A most remarkable prelude to the war was the performance through the Northern States of the Chicago Zouaves. The name came from the irregular regiment in the French Algerian service, composed of men worthy of being drummed out of the regular corps; they dressed like the Arabs in the small bolero jacket and baggy red, trousers familiar since. They drilled gymnastically, not to say theatrically. Ellsworth, a clerk in the Lincoln & Herndon law office, had a martial turn, and hearing daily in that quasi-political vortex of the impending crisis, determined to be forearmed in case of the differences coming to blows. He raised, uniformed à la Zou-zou, a score of young men like himself and proceeded to give exhibitions at home and then in the East. The writer retains a vivid memory of the odd and fantastic show, which, however, was regarded as "not war, though magnificent." But Captain Ellsworth was in earnest. Mustered in with his company, he started the Zouave movement which led to two or more regiments being formed. His being the first volunteers at the fore, he claimed the right of the reconnoitering force sent out in May, against Alexandria, to break up railroads held by the rebels. Seeing a rebel flag on a hotel top, he entered the building, and was shot by the landlord in coming down from cutting it away. He was slain instantly, and the like fate befell the murderer, the host, from Ellsworth's guard. Apart from four men killed at Sumter and two in the Baltimore riots, the Chicago Zouave was the first victim of the rebellion. But the position was regained by the secessionists, and the rebel flag replaced the removed one, to the grief of President Lincoln.
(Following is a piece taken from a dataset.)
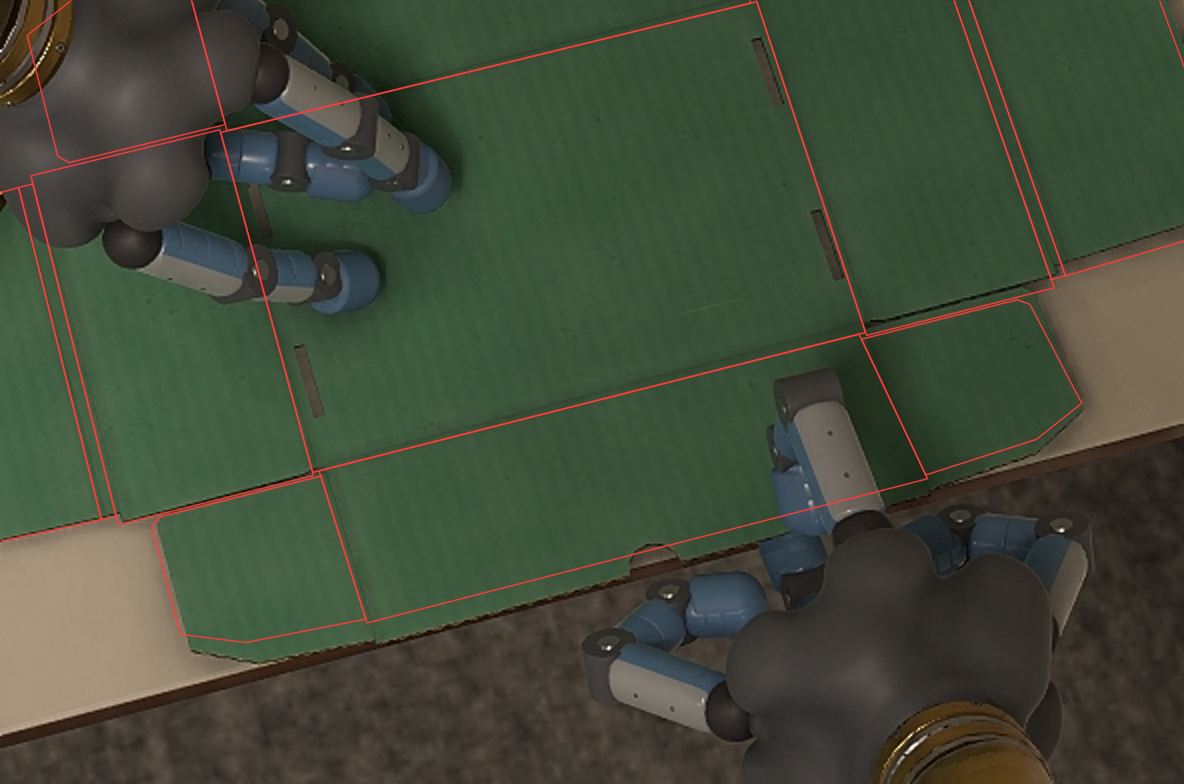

He could see it from his residence, and Murat Halstead, without knowing the melancholy association of the young officer, being a familiar in his office, reports seeing him dwell with spyglass bent on the flag, for hours.

Elmer Ellsworth, in his last speech, made to the men he was leading out to the front, proves that he imbibed Lincoln's humanity with legal precepts in the office: "Show the enemy that I want to kill them with kindness."